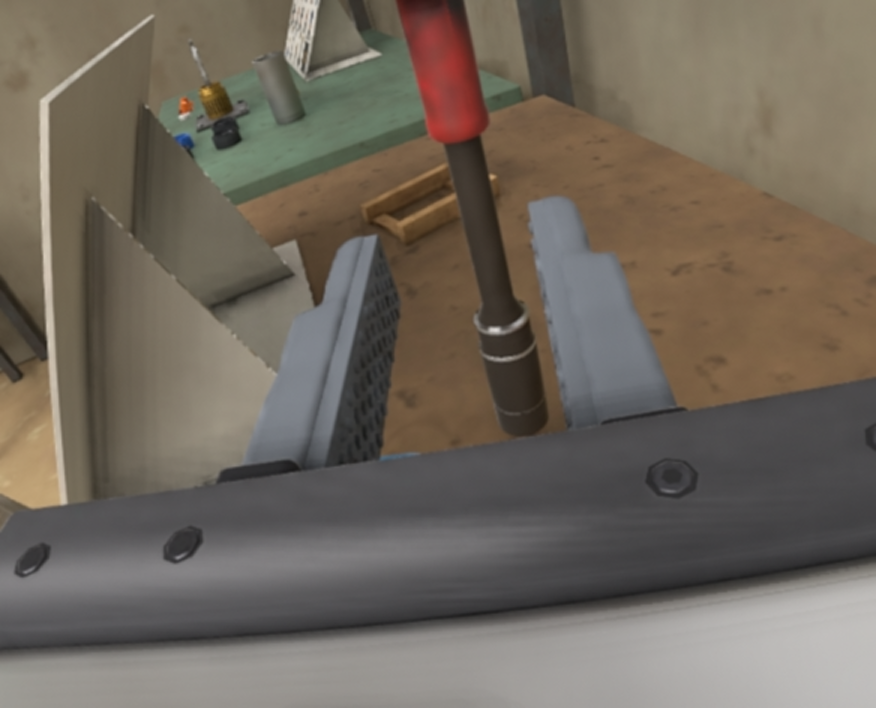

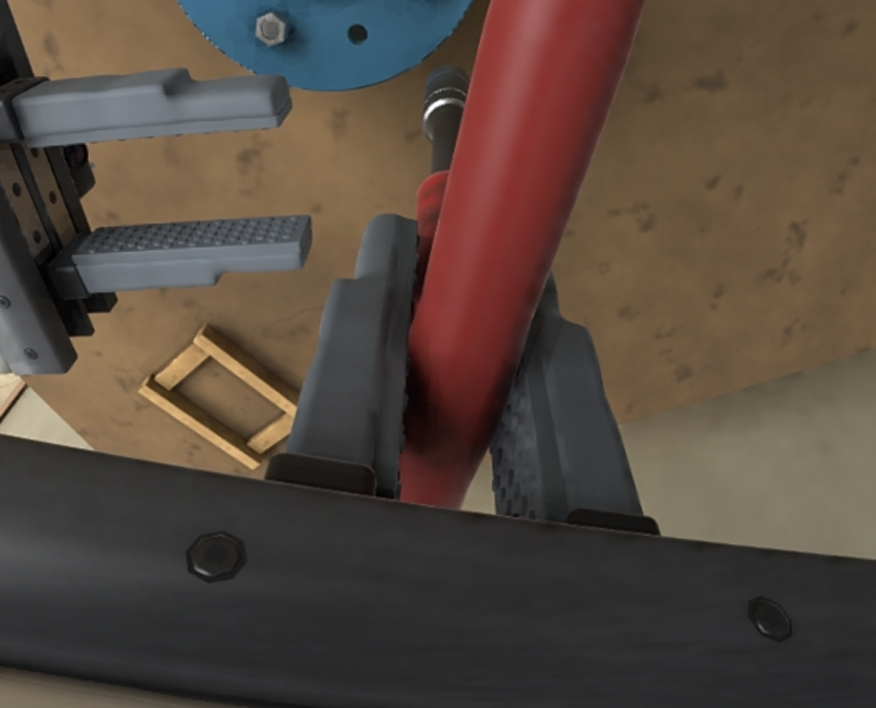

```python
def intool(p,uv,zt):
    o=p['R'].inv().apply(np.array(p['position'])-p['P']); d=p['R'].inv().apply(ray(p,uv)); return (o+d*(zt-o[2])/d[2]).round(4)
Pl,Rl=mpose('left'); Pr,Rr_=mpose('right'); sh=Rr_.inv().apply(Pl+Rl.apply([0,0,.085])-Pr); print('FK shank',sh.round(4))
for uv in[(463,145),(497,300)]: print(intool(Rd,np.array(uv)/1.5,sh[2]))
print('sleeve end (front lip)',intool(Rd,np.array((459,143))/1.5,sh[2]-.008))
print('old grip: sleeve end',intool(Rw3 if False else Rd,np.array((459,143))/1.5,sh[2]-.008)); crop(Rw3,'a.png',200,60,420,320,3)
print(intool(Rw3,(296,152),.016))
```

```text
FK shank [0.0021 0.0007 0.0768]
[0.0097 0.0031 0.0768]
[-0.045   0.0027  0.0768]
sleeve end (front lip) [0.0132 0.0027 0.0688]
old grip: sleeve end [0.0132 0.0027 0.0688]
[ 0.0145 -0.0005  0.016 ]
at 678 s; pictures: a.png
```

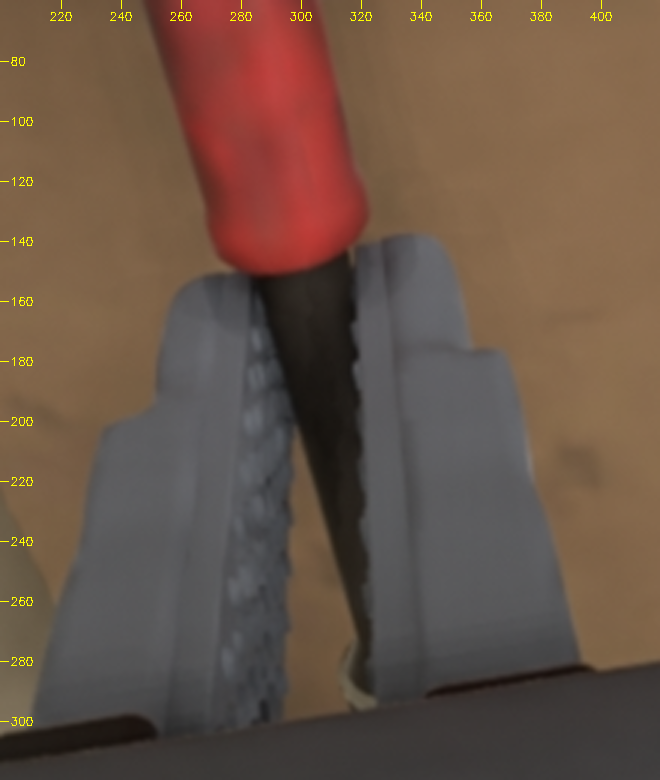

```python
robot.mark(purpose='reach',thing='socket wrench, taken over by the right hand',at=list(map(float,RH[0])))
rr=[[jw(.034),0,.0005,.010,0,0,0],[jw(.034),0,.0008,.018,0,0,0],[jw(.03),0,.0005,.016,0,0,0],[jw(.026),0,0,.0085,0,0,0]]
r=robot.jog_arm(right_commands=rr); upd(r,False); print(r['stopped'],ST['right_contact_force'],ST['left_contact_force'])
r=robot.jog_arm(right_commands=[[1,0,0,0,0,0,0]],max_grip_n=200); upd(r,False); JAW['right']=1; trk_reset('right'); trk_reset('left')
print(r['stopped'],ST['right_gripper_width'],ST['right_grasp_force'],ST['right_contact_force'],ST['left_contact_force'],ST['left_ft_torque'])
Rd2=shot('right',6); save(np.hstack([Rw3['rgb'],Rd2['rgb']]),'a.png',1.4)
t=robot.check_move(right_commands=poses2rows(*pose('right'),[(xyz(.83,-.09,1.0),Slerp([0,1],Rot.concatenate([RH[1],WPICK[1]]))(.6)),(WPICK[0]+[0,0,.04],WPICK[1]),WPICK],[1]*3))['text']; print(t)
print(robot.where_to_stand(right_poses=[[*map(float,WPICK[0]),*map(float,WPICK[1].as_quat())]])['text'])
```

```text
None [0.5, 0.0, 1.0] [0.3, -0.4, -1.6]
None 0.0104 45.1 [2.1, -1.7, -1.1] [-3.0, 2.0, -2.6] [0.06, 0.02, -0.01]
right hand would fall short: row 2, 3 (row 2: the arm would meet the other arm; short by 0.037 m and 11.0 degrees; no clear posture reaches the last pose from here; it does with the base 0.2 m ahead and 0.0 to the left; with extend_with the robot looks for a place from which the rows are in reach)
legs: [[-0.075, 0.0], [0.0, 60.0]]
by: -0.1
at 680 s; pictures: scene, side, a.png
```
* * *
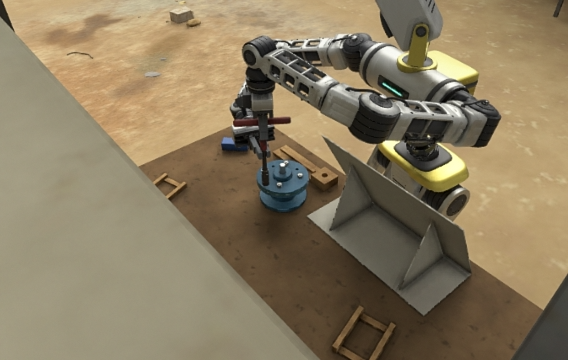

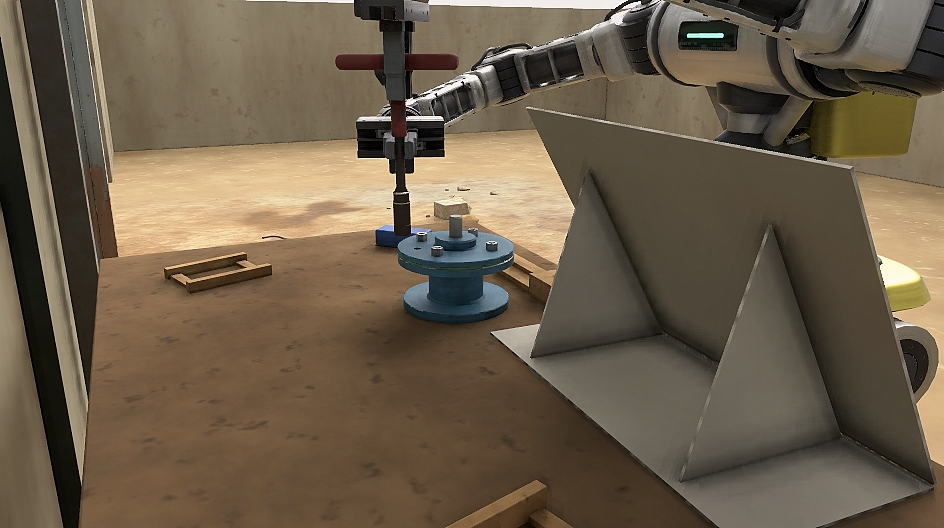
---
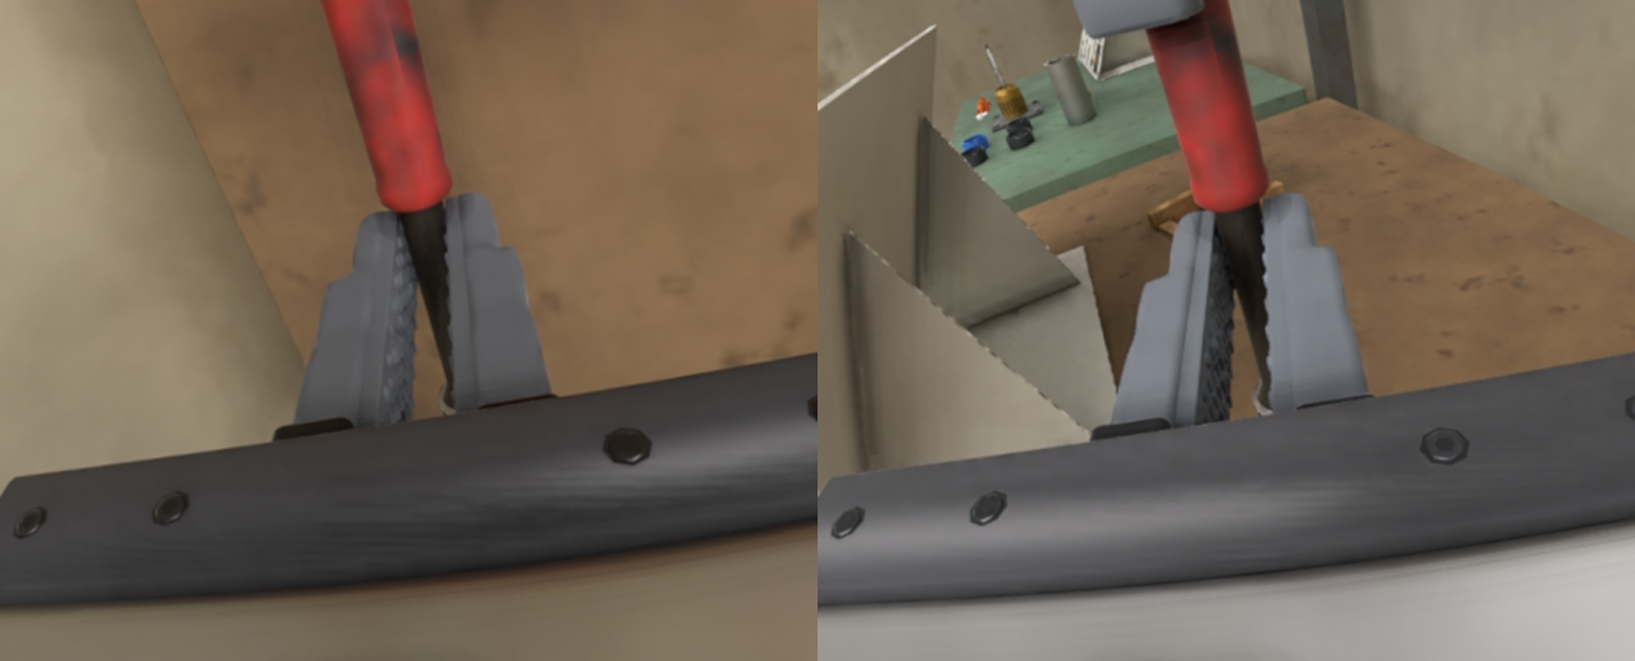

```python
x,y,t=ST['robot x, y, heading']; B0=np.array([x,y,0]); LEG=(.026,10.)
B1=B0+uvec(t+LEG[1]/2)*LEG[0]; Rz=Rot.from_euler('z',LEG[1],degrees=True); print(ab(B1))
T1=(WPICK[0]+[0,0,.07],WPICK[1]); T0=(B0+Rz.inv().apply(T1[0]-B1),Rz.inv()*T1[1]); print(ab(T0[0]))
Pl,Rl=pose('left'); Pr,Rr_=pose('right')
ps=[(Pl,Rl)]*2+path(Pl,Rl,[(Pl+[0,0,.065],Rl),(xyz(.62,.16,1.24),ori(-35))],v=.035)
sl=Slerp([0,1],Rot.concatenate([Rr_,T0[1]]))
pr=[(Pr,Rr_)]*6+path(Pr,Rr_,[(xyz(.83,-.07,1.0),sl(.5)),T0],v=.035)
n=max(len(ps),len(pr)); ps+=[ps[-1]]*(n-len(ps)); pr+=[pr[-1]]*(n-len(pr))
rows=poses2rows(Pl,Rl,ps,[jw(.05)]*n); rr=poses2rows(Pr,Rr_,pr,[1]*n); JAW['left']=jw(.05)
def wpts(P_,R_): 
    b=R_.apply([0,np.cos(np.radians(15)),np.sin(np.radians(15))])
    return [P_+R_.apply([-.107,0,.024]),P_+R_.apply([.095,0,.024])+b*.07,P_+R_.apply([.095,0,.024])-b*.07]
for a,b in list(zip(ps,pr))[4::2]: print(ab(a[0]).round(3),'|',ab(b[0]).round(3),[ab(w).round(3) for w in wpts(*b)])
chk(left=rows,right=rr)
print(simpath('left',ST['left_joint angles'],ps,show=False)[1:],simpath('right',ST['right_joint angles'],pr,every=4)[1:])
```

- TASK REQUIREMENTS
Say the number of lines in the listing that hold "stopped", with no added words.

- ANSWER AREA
2